Criteria: The admission of any new partner shall require the unanimous written consent of all existing partners.

Process: Any potential new partner shall be required to execute a counterpart to this Agreement and make a capital contribution acceptable to the existing partners.

Regulatory Review: If the Joint Venture operates in a licensed Nevada industry (e.g., gaming, cannabis), the admission of any new partner shall be subject to regulatory review and approval by the relevant Nevada agency.

7. Transfer of Interests

Restrictions on Assignments: No party shall assign, transfer, or otherwise dispose of its interest in the Joint Venture without the prior written consent of the other party.

Right of First Refusal: If a party desires to transfer its interest in the Joint Venture, it shall first offer such interest to the other party at a price and on terms no less favorable than those offered to any third party.

Bankruptcy: In the event of a party's bankruptcy, the other party shall have the right to purchase the bankrupt party's interest in the Joint Venture at a fair market value determined by [Valuation Method, e.g., independent appraisal].

8. Liability and Indemnification

Partner Liability: The liability of each party for the debts and obligations of the Joint Venture shall be governed by Nevada law, including NRS Chapter 87.

Indemnification: Each party shall indemnify and hold harmless the other party from and against any and all claims, losses, damages, liabilities, and expenses arising out of or relating to its acts or omissions in connection with the Joint Venture, except to the extent caused by the negligence or willful misconduct of the other party.

Insurance: The Joint Venture shall maintain insurance coverage, including worker’s compensation and general liability insurance, in amounts and with coverages reasonably acceptable to both parties.

9. Dispute Resolution

Mediation: Any dispute arising out of or relating to this Agreement shall be submitted to mediation in Nevada before resorting to arbitration or litigation.

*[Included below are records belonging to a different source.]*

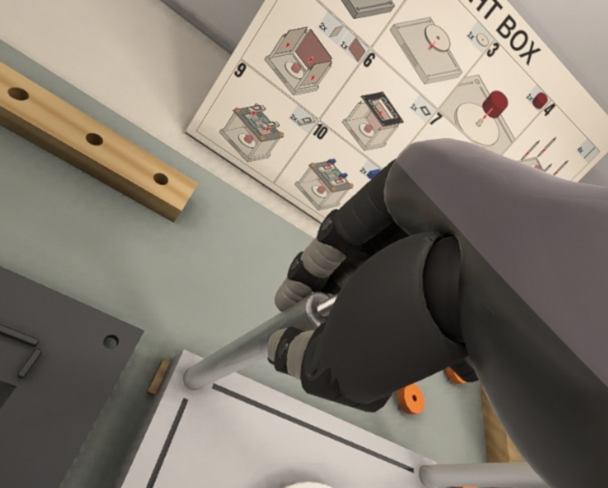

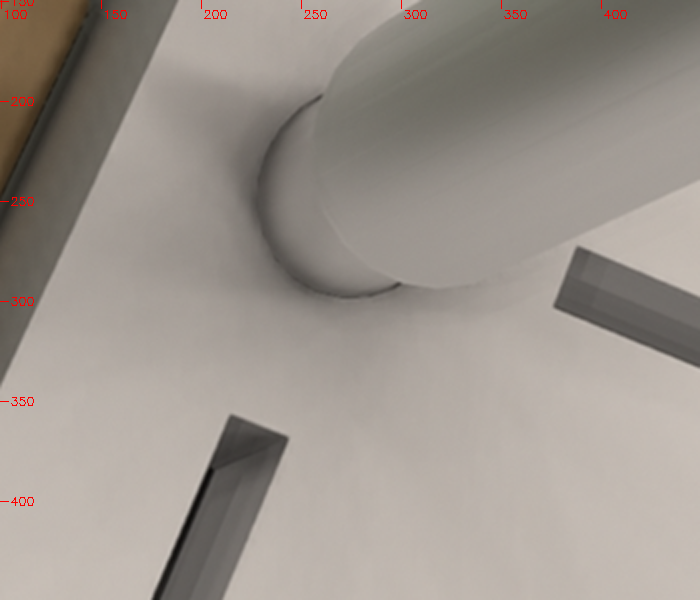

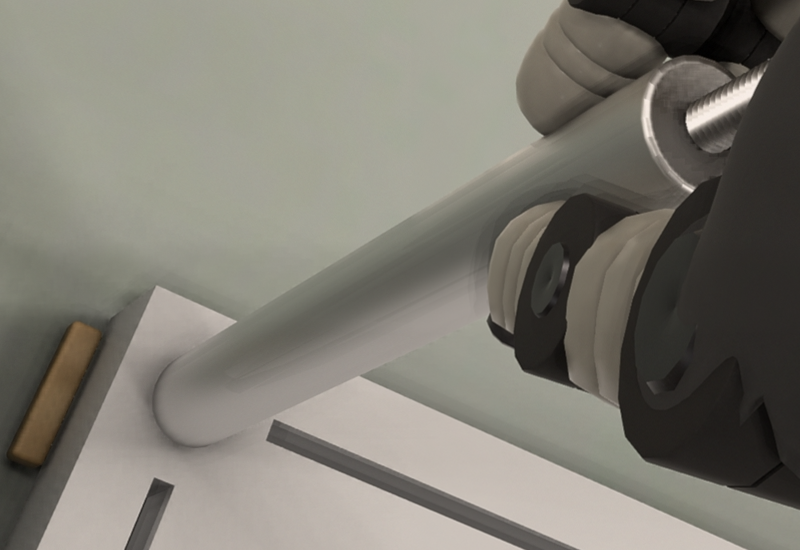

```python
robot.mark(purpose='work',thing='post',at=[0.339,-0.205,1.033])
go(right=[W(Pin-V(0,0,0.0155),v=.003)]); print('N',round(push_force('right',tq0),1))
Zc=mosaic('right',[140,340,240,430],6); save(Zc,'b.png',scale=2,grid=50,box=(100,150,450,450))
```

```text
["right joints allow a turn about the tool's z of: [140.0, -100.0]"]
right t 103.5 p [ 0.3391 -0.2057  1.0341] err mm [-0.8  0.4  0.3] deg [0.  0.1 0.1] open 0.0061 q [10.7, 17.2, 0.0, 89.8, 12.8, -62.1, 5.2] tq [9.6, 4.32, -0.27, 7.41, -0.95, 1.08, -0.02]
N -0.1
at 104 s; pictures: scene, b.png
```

Arbitration: If mediation is unsuccessful, any unresolved dispute shall be settled by binding arbitration in Nevada in accordance with the rules of the American Arbitration Association.

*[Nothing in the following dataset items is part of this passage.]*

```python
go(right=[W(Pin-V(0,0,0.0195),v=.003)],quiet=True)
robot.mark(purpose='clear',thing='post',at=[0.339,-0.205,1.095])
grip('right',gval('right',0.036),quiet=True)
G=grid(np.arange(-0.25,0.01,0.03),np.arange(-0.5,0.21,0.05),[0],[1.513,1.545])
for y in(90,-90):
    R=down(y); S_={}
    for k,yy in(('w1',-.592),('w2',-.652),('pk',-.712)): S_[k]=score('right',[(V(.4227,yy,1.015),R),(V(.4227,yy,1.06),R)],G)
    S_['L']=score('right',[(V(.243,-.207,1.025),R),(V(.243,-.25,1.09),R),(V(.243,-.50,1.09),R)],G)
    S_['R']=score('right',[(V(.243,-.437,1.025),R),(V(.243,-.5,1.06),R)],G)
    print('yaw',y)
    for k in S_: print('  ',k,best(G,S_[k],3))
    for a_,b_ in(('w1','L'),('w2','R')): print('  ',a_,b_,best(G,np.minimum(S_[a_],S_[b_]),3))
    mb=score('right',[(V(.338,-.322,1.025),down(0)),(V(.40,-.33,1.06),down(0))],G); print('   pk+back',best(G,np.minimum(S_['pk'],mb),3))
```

Venue: The venue for any mediation or arbitration shall be [Clark County or Washoe County], Nevada.

10. Confidentiality and Non-Compete

Confidentiality: Each party agrees to hold confidential all information relating to the Joint Venture and the other party's business, except as required by law or with the prior written consent of the other party.

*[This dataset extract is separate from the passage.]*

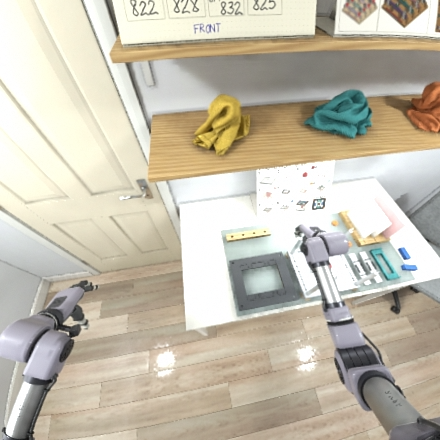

Non-Compete: During the term of this Agreement and for a period of [Number] years thereafter, each party agrees not to engage in any business that directly competes with the business of the Joint Venture within [Geographic Area, e.g., the State of Nevada]. This is tailored to Nevada unfair competition law.

11. Dissolution and Winding Up

Events of Dissolution: The Joint Venture shall be dissolved upon the occurrence of any of the following events:

The expiration of the term of this Agreement.

The mutual written agreement of the parties.

The bankruptcy or insolvency of either party.

Other [Specific Events].

Winding Up: Upon dissolution, the assets of the Joint Venture shall be liquidated, and the proceeds shall be distributed in the following order:

First, to creditors of the Joint Venture.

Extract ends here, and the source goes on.